ANDY SHAUF gehört zu den melancholischen, latent depressionsgefährdet wirkenden Singer-Songwritern der nordamerikanischen Folk-Szene. Und - das bestätigt nun wieder sein neues Album "Norm" - zu ihren begabtesten. Denn neben der wirklich wunderschönen, melodiesatten Musik (einer Mixtur aus Piano-, Gitarren- und Barockpop mit dezenten Sixties- und Seventies-Anleihen) stechen mal wieder seine klugen, doppelbödigen Lyrics hervor.

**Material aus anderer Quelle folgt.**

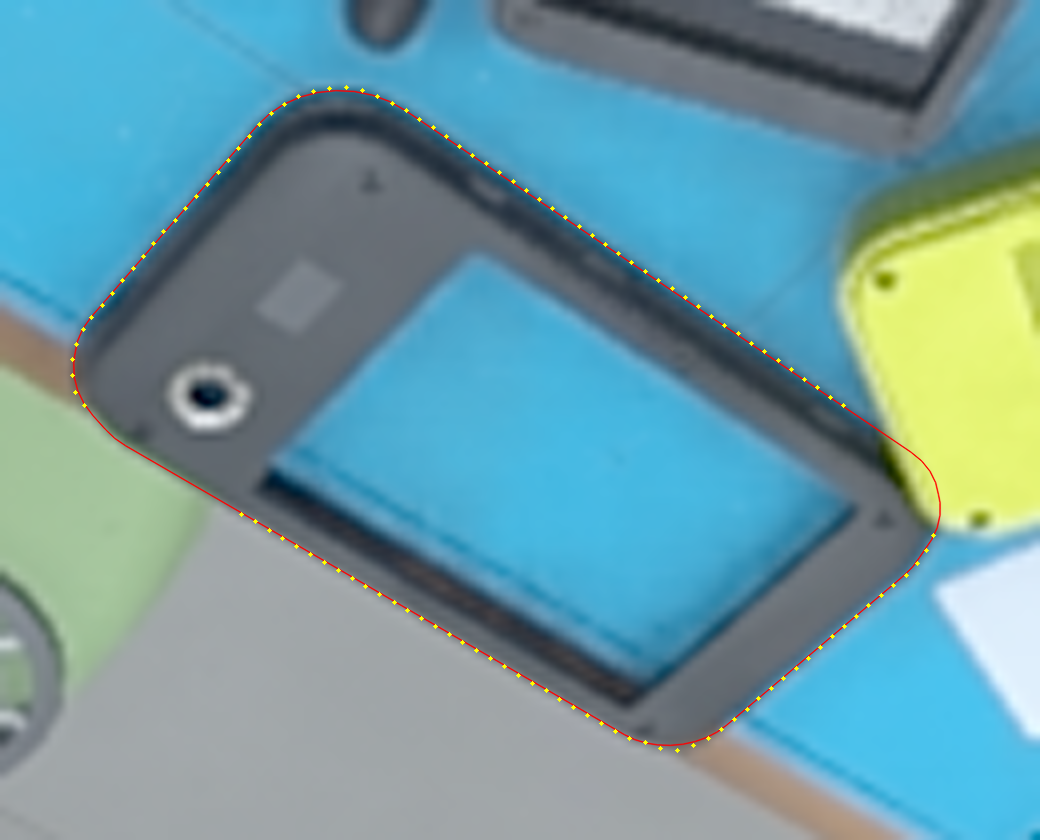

"Norm" ist, wie schon das starke Vorgängerwerk "The Neon Skyline" (2020) mit dem direkt anknüpfenden "Wilds" (2021), ein ausgewachsener Songzyklus bei kompakten 36 Minuten Laufzeit. Zwölf Stücke fließen ohne Pausen ineinander, es gibt eine zusammenhängende Story mit echtem Spannungsbogen rund um eine sinistre Titelfigur (Spoiler: Konzeptalbum!) sowie ein Sounddesign, das auf den ersten Eindruck ziemlich einheitlich (aber nie monochrom) erscheint und danach viele hübsche Details zum Entdecken bereit hält.
Eine Platte für geduldige Hörer also, dann aber ein veritabler "Grower". Wer schon länger auf einen ganz großen Wurf des seit gut 15 Jahren aktiven Musikers mit der sanften Elliott-Smith-Stimme gewartet hatte, könnte dank "Norm" und dessen Kontrastprogramm (sahnig-süßer Wohlklang versus bitterherb irritierende Songtexte) am Ziel sein.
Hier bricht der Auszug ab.